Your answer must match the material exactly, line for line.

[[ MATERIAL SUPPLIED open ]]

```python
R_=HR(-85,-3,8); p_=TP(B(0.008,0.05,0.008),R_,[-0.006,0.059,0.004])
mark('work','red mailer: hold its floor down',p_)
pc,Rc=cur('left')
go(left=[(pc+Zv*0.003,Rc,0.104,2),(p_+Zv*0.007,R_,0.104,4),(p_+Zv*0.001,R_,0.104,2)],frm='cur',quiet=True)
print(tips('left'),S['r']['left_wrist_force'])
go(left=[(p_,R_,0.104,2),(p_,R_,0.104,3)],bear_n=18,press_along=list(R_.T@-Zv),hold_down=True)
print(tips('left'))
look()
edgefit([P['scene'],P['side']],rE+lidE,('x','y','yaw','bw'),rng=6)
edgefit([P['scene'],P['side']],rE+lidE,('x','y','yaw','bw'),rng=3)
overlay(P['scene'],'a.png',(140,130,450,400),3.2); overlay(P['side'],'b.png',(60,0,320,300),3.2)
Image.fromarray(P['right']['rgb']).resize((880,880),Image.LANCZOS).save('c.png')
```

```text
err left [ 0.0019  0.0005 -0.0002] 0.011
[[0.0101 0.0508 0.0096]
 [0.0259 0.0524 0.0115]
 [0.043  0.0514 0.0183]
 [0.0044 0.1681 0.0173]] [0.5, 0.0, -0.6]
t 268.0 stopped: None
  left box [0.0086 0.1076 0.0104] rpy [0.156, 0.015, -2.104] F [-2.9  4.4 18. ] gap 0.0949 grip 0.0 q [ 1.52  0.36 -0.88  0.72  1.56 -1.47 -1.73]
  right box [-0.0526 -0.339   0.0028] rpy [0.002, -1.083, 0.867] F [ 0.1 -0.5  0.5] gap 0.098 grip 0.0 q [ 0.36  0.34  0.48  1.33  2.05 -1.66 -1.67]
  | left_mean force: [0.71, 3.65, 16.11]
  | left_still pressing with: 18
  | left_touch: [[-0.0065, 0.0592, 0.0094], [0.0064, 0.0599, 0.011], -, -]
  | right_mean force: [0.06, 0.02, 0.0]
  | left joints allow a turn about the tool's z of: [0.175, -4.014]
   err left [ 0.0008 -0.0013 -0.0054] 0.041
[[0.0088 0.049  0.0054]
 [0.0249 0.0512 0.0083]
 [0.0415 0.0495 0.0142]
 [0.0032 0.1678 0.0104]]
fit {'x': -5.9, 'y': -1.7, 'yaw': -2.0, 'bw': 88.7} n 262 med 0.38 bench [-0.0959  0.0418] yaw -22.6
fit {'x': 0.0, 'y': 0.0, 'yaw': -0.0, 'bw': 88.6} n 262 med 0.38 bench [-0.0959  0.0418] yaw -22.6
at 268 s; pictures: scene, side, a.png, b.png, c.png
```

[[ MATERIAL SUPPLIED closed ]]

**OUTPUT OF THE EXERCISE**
```python
R_=HR(-85,-3,8); p_=TP(B(0.008,0.05,0.008),R_,[-0.006,0.059,0.004])
mark('work','red mailer: hold its floor down',p_)
pc,Rc=cur('left')
go(left=[(pc+Zv*0.003,Rc,0.104,2),(p_+Zv*0.007,R_,0.104,4),(p_+Zv*0.001,R_,0.104,2)],frm='cur',quiet=True)
print(tips('left'),S['r']['left_wrist_force'])
go(left=[(p_,R_,0.104,2),(p_,R_,0.104,3)],bear_n=18,press_along=list(R_.T@-Zv),hold_down=True)
print(tips('left'))
look()
edgefit([P['scene'],P['side']],rE+lidE,('x','y','yaw','bw'),rng=6)
edgefit([P['scene'],P['side']],rE+lidE,('x','y','yaw','bw'),rng=3)
overlay(P['scene'],'a.png',(140,130,450,400),3.2); overlay(P['side'],'b.png',(60,0,320,300),3.2)
Image.fromarray(P['right']['rgb']).resize((880,880),Image.LANCZOS).save('c.png')
```

```text
err left [ 0.0019  0.0005 -0.0002] 0.011
[[0.0101 0.0508 0.0096]
 [0.0259 0.0524 0.0115]
 [0.043  0.0514 0.0183]
 [0.0044 0.1681 0.0173]] [0.5, 0.0, -0.6]
t 268.0 stopped: None
  left box [0.0086 0.1076 0.0104] rpy [0.156, 0.015, -2.104] F [-2.9  4.4 18. ] gap 0.0949 grip 0.0 q [ 1.52  0.36 -0.88  0.72  1.56 -1.47 -1.73]
  right box [-0.0526 -0.339   0.0028] rpy [0.002, -1.083, 0.867] F [ 0.1 -0.5  0.5] gap 0.098 grip 0.0 q [ 0.36  0.34  0.48  1.33  2.05 -1.66 -1.67]
  | left_mean force: [0.71, 3.65, 16.11]
  | left_still pressing with: 18
  | left_touch: [[-0.0065, 0.0592, 0.0094], [0.0064, 0.0599, 0.011], -, -]
  | right_mean force: [0.06, 0.02, 0.0]
  | left joints allow a turn about the tool's z of: [0.175, -4.014]
   err left [ 0.0008 -0.0013 -0.0054] 0.041
[[0.0088 0.049  0.0054]
 [0.0249 0.0512 0.0083]
 [0.0415 0.0495 0.0142]
 [0.0032 0.1678 0.0104]]
fit {'x': -5.9, 'y': -1.7, 'yaw': -2.0, 'bw': 88.7} n 262 med 0.38 bench [-0.0959  0.0418] yaw -22.6
fit {'x': 0.0, 'y': 0.0, 'yaw': -0.0, 'bw': 88.6} n 262 med 0.38 bench [-0.0959  0.0418] yaw -22.6
at 268 s; pictures: scene, side, a.png, b.png, c.png
```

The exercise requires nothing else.